Running on a Windows computer with 16 cores and 128GB of RAM (so it’s not a question of memory, I don’t think)


utils::sessionInfo()

R version 4.2.0 (2022-04-22 ucrt)
Platform: x86_64-w64-mingw32/x64 (64-bit)
Running under: Windows 10 x64 (build 18363)

Matrix products: default

locale:
[1] LC_COLLATE=English_United States.utf8 LC_CTYPE=English_United States.utf8 LC_MONETARY=English_United States.utf8 LC_NUMERIC=C
[5] LC_TIME=English_United States.utf8

attached base packages:
[1] stats graphics grDevices utils datasets methods base

other attached packages:
[1] rstan_2.21.5 ggplot2_3.3.6 StanHeaders_2.21.0-7 cmdstanr_0.5.2

loaded via a namespace (and not attached):
[1] Rcpp_1.0.8.3 pillar_1.7.0 compiler_4.2.0 prettyunits_1.1.1 tools_4.2.0 pkgbuild_1.3.1 jsonlite_1.8.0 lifecycle_1.0.1
[9] tibble_3.1.7 gtable_0.3.0 checkmate_2.1.0 pkgconfig_2.0.3 rlang_1.0.2 cli_3.3.0 DBI_1.1.3 parallel_4.2.0
[17] xfun_0.31 loo_2.5.1 gridExtra_2.3 withr_2.5.0 dplyr_1.0.9 knitr_1.39 generics_0.1.2 vctrs_0.4.1
[25] stats4_4.2.0 grid_4.2.0 tidyselect_1.1.2 inline_0.3.19 glue_1.6.2 R6_2.5.1 processx_3.6.1 fansi_1.0.3
[33] distributional_0.3.0 tensorA_0.36.2 callr_3.7.0 farver_2.1.0 purrr_0.3.4 posterior_1.2.2 magrittr_2.0.3 codetools_0.2-18
[41] matrixStats_0.62.0 ps_1.7.1 backports_1.4.1 scales_1.2.0 ellipsis_0.3.2 abind_1.4-5 assertthat_0.2.1 colorspace_2.0-3
[49] utf8_1.2.2 RcppParallel_5.1.5 munsell_0.5.0 crayon_1.5.1

Your problem is almost certainly memory. Your log_lik variable is going to generate 250K values per iteration, and Stan saves 4K iterations by default. That’s 1 billion values at 8 bytes each, for a total of 8GB of data.

On my iMac Pro (circa 2020) with 64GB of memory, this example samples in about 4m (using 4 parallel chains), then takes about the same amount of time to load the data.

@Jonah should know what the total memory overhead requirement is for RStan and whether it’s much higher than the size of the draws being loaded.
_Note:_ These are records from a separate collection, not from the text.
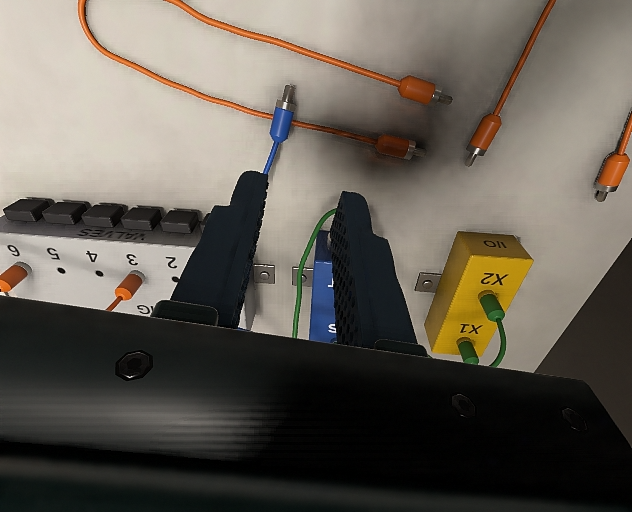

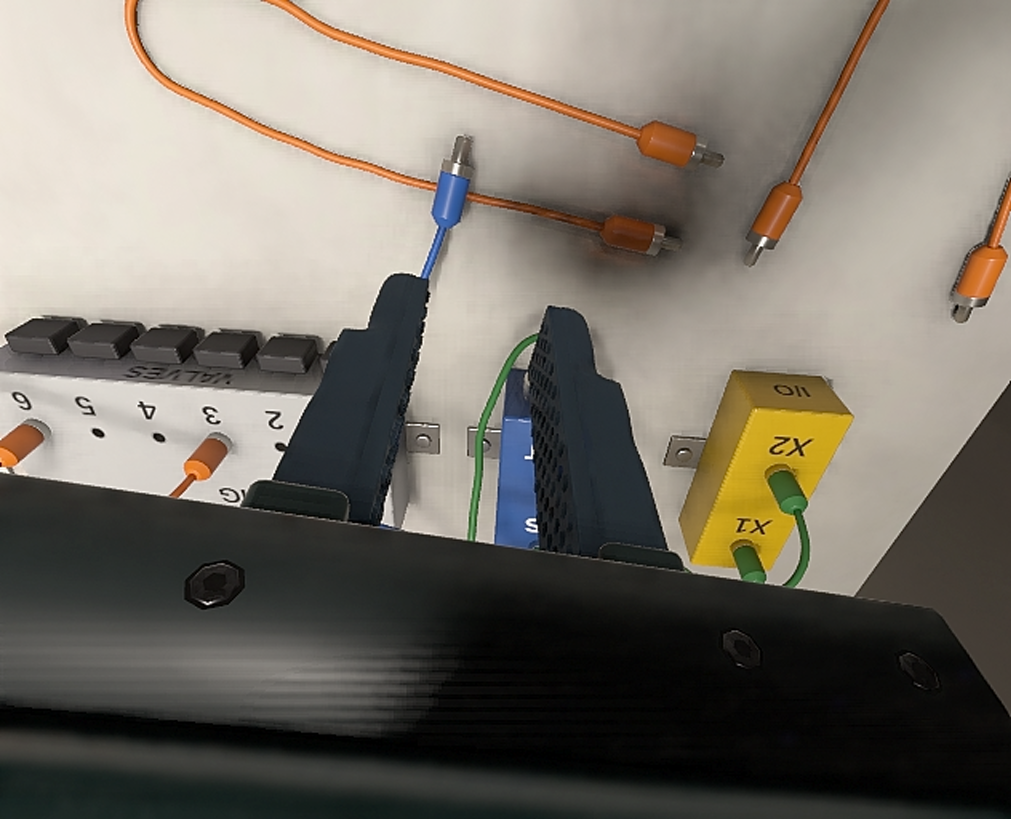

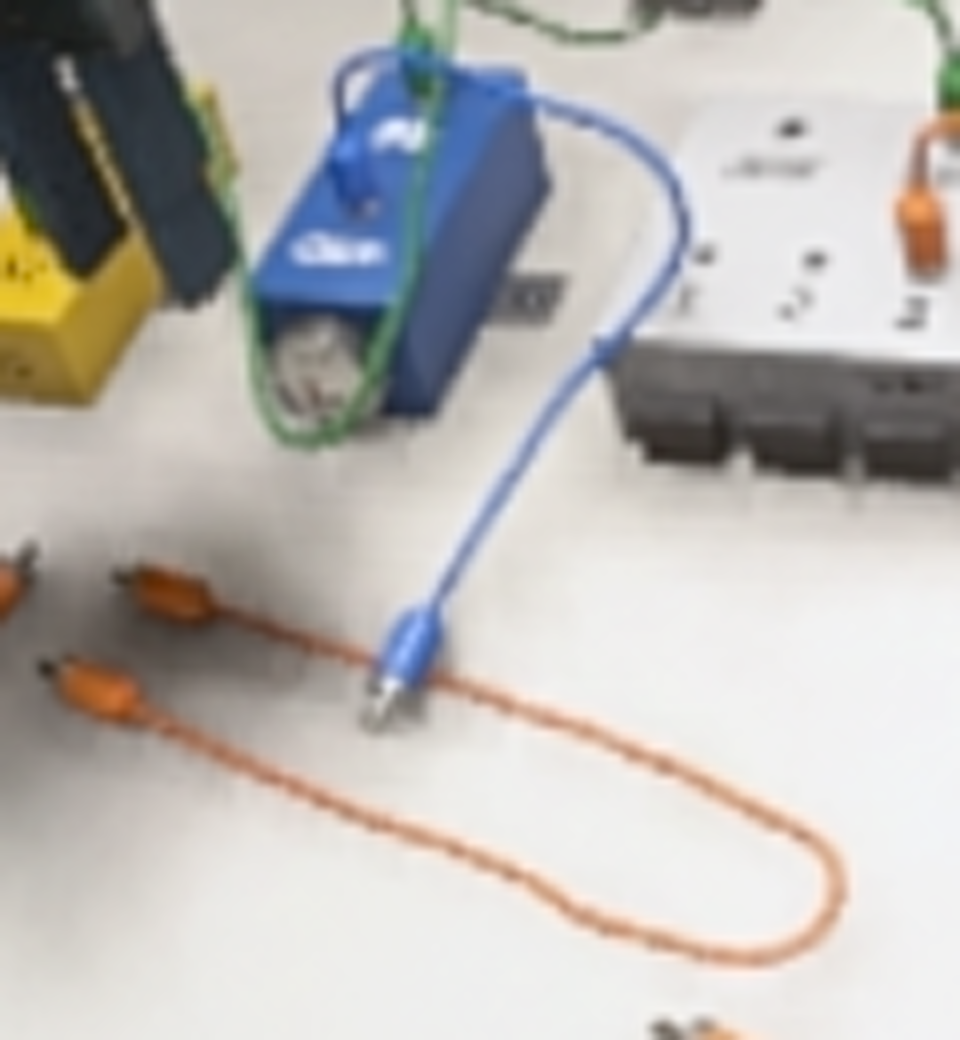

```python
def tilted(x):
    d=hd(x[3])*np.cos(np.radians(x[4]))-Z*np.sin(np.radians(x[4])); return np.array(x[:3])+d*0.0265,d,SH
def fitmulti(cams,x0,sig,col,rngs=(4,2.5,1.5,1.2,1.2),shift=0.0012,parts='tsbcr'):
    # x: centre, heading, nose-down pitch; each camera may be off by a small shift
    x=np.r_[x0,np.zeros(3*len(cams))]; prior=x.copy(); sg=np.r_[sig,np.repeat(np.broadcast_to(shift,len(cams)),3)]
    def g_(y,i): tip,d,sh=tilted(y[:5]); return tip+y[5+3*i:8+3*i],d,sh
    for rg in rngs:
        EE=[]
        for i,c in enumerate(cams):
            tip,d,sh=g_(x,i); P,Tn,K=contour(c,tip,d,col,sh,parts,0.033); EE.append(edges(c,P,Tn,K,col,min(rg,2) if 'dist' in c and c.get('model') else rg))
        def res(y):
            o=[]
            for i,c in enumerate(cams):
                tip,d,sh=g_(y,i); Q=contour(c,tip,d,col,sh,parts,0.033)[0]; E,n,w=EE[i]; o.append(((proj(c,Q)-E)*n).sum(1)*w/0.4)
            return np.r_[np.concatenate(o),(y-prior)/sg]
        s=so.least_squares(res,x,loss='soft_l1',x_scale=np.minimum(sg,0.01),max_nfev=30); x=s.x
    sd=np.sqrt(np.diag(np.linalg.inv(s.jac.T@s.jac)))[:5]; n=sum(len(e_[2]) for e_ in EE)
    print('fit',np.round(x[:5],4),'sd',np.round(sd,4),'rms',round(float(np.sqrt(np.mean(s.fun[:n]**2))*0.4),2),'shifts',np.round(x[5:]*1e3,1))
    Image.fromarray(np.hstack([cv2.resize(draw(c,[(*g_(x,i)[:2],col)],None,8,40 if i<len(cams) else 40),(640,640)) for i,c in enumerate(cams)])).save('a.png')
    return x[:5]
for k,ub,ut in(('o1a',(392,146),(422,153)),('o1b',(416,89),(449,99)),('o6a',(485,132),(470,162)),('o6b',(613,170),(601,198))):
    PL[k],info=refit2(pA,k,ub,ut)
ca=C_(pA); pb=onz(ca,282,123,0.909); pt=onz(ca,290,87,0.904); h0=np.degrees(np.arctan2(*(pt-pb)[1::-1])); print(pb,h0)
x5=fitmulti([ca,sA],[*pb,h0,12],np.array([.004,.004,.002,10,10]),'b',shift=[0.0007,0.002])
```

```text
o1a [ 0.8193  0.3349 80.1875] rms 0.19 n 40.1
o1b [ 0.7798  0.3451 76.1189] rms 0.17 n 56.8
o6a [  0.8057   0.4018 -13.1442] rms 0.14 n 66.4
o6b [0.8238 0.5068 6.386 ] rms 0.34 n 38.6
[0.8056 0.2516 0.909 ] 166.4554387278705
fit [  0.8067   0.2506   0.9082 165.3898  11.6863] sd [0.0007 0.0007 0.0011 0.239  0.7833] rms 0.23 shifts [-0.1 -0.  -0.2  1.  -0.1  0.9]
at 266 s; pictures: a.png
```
Thanks @Bob_Carpenter. Memory limits totally makes sense (the stored csv files add up to 8-10 GB), although I’m at a loss as to what limit I’m hitting. The machines I’m running on have 64 GB (or more) of memory available.
Is this a Windows thing? It sounds like the example runs fine on your iMac?
I’ve reproduced the crash on both the Windows 10 machine that I referenced in the original post, and on a Windows 11 machine.

It definitely works fine on my iMac. I don’t have a Windows machine on which to try it there.